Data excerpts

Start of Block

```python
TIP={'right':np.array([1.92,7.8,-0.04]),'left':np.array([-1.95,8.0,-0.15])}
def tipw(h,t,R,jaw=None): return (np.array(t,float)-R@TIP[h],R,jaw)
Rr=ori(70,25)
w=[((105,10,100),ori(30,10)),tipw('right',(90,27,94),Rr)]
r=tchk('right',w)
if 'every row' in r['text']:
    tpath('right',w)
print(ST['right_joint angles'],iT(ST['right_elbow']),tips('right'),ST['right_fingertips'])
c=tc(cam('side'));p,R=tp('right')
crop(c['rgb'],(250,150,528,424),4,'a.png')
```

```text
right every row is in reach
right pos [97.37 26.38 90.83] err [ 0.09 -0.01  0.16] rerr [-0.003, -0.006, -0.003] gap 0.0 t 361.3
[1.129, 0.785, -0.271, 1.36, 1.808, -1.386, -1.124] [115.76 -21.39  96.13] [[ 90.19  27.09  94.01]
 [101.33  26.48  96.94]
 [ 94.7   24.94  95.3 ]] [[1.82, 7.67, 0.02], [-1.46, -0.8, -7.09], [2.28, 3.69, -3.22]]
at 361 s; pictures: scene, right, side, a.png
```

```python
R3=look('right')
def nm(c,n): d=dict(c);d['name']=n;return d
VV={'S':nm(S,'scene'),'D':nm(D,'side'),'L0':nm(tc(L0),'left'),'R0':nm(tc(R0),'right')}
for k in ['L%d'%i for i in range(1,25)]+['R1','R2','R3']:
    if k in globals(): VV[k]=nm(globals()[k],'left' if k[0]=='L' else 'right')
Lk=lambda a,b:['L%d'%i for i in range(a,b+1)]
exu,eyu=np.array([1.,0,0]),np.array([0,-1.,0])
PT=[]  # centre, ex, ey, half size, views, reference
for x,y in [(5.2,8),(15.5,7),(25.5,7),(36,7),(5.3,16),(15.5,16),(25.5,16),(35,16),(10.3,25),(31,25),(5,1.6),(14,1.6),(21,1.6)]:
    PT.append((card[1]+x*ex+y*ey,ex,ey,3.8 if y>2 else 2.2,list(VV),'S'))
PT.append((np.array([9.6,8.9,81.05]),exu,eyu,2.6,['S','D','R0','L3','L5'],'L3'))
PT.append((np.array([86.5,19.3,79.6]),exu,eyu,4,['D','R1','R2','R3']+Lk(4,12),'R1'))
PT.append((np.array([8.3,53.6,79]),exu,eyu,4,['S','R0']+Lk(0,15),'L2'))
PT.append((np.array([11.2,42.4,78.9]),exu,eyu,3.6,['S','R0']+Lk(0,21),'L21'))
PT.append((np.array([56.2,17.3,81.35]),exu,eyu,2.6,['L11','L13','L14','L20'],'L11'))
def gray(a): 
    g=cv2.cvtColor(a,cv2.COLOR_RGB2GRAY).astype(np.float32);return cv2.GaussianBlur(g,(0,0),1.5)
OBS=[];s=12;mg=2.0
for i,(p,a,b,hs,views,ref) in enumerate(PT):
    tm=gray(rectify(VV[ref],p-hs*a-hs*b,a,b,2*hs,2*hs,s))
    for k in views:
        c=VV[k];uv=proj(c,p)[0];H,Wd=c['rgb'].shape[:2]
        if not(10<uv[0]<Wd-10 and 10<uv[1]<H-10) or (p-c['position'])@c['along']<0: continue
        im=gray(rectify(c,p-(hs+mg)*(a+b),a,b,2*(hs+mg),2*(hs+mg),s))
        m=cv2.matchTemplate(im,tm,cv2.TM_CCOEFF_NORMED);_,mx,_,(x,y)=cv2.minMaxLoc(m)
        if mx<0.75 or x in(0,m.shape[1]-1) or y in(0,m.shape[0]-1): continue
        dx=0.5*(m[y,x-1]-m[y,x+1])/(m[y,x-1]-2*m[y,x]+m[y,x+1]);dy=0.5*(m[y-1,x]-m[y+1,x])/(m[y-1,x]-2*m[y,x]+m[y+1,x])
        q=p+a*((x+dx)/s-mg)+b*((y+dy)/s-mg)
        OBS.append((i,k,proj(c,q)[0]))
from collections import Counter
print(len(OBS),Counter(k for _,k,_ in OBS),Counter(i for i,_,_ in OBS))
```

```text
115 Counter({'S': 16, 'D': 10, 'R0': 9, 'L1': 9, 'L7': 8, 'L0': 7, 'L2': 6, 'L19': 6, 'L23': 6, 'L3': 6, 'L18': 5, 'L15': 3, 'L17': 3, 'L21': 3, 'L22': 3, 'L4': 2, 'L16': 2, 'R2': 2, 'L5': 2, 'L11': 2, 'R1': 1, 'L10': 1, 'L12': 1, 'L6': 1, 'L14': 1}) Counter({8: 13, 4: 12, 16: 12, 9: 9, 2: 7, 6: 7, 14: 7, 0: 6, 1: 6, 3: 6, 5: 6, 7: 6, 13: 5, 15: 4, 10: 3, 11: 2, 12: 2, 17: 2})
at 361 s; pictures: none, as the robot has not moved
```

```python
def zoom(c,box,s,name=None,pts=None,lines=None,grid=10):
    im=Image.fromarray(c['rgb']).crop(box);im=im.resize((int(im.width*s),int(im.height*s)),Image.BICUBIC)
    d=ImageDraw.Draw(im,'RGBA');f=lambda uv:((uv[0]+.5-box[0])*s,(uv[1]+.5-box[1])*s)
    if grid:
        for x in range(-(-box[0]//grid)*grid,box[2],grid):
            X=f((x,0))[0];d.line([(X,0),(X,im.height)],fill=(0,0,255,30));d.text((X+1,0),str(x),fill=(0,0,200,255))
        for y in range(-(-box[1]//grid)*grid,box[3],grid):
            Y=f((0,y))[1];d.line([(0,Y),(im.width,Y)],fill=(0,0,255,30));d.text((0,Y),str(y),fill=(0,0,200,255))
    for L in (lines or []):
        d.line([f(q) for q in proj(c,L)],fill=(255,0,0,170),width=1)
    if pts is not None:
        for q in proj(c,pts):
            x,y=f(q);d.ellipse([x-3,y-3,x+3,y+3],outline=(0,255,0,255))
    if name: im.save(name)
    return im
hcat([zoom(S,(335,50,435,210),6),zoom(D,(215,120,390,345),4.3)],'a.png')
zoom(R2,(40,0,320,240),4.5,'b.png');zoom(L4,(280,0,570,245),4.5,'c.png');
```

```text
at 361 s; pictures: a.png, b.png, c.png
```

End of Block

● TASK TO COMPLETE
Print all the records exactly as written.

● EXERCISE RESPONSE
```python
TIP={'right':np.array([1.92,7.8,-0.04]),'left':np.array([-1.95,8.0,-0.15])}
def tipw(h,t,R,jaw=None): return (np.array(t,float)-R@TIP[h],R,jaw)
Rr=ori(70,25)
w=[((105,10,100),ori(30,10)),tipw('right',(90,27,94),Rr)]
r=tchk('right',w)
if 'every row' in r['text']:
    tpath('right',w)
print(ST['right_joint angles'],iT(ST['right_elbow']),tips('right'),ST['right_fingertips'])
c=tc(cam('side'));p,R=tp('right')
crop(c['rgb'],(250,150,528,424),4,'a.png')
```

```text
right every row is in reach
right pos [97.37 26.38 90.83] err [ 0.09 -0.01  0.16] rerr [-0.003, -0.006, -0.003] gap 0.0 t 361.3
[1.129, 0.785, -0.271, 1.36, 1.808, -1.386, -1.124] [115.76 -21.39  96.13] [[ 90.19  27.09  94.01]
 [101.33  26.48  96.94]
 [ 94.7   24.94  95.3 ]] [[1.82, 7.67, 0.02], [-1.46, -0.8, -7.09], [2.28, 3.69, -3.22]]
at 361 s; pictures: scene, right, side, a.png
```

```python
R3=look('right')
def nm(c,n): d=dict(c);d['name']=n;return d
VV={'S':nm(S,'scene'),'D':nm(D,'side'),'L0':nm(tc(L0),'left'),'R0':nm(tc(R0),'right')}
for k in ['L%d'%i for i in range(1,25)]+['R1','R2','R3']:
    if k in globals(): VV[k]=nm(globals()[k],'left' if k[0]=='L' else 'right')
Lk=lambda a,b:['L%d'%i for i in range(a,b+1)]
exu,eyu=np.array([1.,0,0]),np.array([0,-1.,0])
PT=[]  # centre, ex, ey, half size, views, reference
for x,y in [(5.2,8),(15.5,7),(25.5,7),(36,7),(5.3,16),(15.5,16),(25.5,16),(35,16),(10.3,25),(31,25),(5,1.6),(14,1.6),(21,1.6)]:
    PT.append((card[1]+x*ex+y*ey,ex,ey,3.8 if y>2 else 2.2,list(VV),'S'))
PT.append((np.array([9.6,8.9,81.05]),exu,eyu,2.6,['S','D','R0','L3','L5'],'L3'))
PT.append((np.array([86.5,19.3,79.6]),exu,eyu,4,['D','R1','R2','R3']+Lk(4,12),'R1'))
PT.append((np.array([8.3,53.6,79]),exu,eyu,4,['S','R0']+Lk(0,15),'L2'))
PT.append((np.array([11.2,42.4,78.9]),exu,eyu,3.6,['S','R0']+Lk(0,21),'L21'))
PT.append((np.array([56.2,17.3,81.35]),exu,eyu,2.6,['L11','L13','L14','L20'],'L11'))
def gray(a): 
    g=cv2.cvtColor(a,cv2.COLOR_RGB2GRAY).astype(np.float32);return cv2.GaussianBlur(g,(0,0),1.5)
OBS=[];s=12;mg=2.0
for i,(p,a,b,hs,views,ref) in enumerate(PT):
    tm=gray(rectify(VV[ref],p-hs*a-hs*b,a,b,2*hs,2*hs,s))
    for k in views:
        c=VV[k];uv=proj(c,p)[0];H,Wd=c['rgb'].shape[:2]
        if not(10<uv[0]<Wd-10 and 10<uv[1]<H-10) or (p-c['position'])@c['along']<0: continue
        im=gray(rectify(c,p-(hs+mg)*(a+b),a,b,2*(hs+mg),2*(hs+mg),s))
        m=cv2.matchTemplate(im,tm,cv2.TM_CCOEFF_NORMED);_,mx,_,(x,y)=cv2.minMaxLoc(m)
        if mx<0.75 or x in(0,m.shape[1]-1) or y in(0,m.shape[0]-1): continue
        dx=0.5*(m[y,x-1]-m[y,x+1])/(m[y,x-1]-2*m[y,x]+m[y,x+1]);dy=0.5*(m[y-1,x]-m[y+1,x])/(m[y-1,x]-2*m[y,x]+m[y+1,x])
        q=p+a*((x+dx)/s-mg)+b*((y+dy)/s-mg)
        OBS.append((i,k,proj(c,q)[0]))
from collections import Counter
print(len(OBS),Counter(k for _,k,_ in OBS),Counter(i for i,_,_ in OBS))
```

```text
115 Counter({'S': 16, 'D': 10, 'R0': 9, 'L1': 9, 'L7': 8, 'L0': 7, 'L2': 6, 'L19': 6, 'L23': 6, 'L3': 6, 'L18': 5, 'L15': 3, 'L17': 3, 'L21': 3, 'L22': 3, 'L4': 2, 'L16': 2, 'R2': 2, 'L5': 2, 'L11': 2, 'R1': 1, 'L10': 1, 'L12': 1, 'L6': 1, 'L14': 1}) Counter({8: 13, 4: 12, 16: 12, 9: 9, 2: 7, 6: 7, 14: 7, 0: 6, 1: 6, 3: 6, 5: 6, 7: 6, 13: 5, 15: 4, 10: 3, 11: 2, 12: 2, 17: 2})
at 361 s; pictures: none, as the robot has not moved
```

```python
def zoom(c,box,s,name=None,pts=None,lines=None,grid=10):
    im=Image.fromarray(c['rgb']).crop(box);im=im.resize((int(im.width*s),int(im.height*s)),Image.BICUBIC)
    d=ImageDraw.Draw(im,'RGBA');f=lambda uv:((uv[0]+.5-box[0])*s,(uv[1]+.5-box[1])*s)
    if grid:
        for x in range(-(-box[0]//grid)*grid,box[2],grid):
            X=f((x,0))[0];d.line([(X,0),(X,im.height)],fill=(0,0,255,30));d.text((X+1,0),str(x),fill=(0,0,200,255))
        for y in range(-(-box[1]//grid)*grid,box[3],grid):
            Y=f((0,y))[1];d.line([(0,Y),(im.width,Y)],fill=(0,0,255,30));d.text((0,Y),str(y),fill=(0,0,200,255))
    for L in (lines or []):
        d.line([f(q) for q in proj(c,L)],fill=(255,0,0,170),width=1)
    if pts is not None:
        for q in proj(c,pts):
            x,y=f(q);d.ellipse([x-3,y-3,x+3,y+3],outline=(0,255,0,255))
    if name: im.save(name)
    return im
hcat([zoom(S,(335,50,435,210),6),zoom(D,(215,120,390,345),4.3)],'a.png')
zoom(R2,(40,0,320,240),4.5,'b.png');zoom(L4,(280,0,570,245),4.5,'c.png');
```

```text
at 361 s; pictures: a.png, b.png, c.png
```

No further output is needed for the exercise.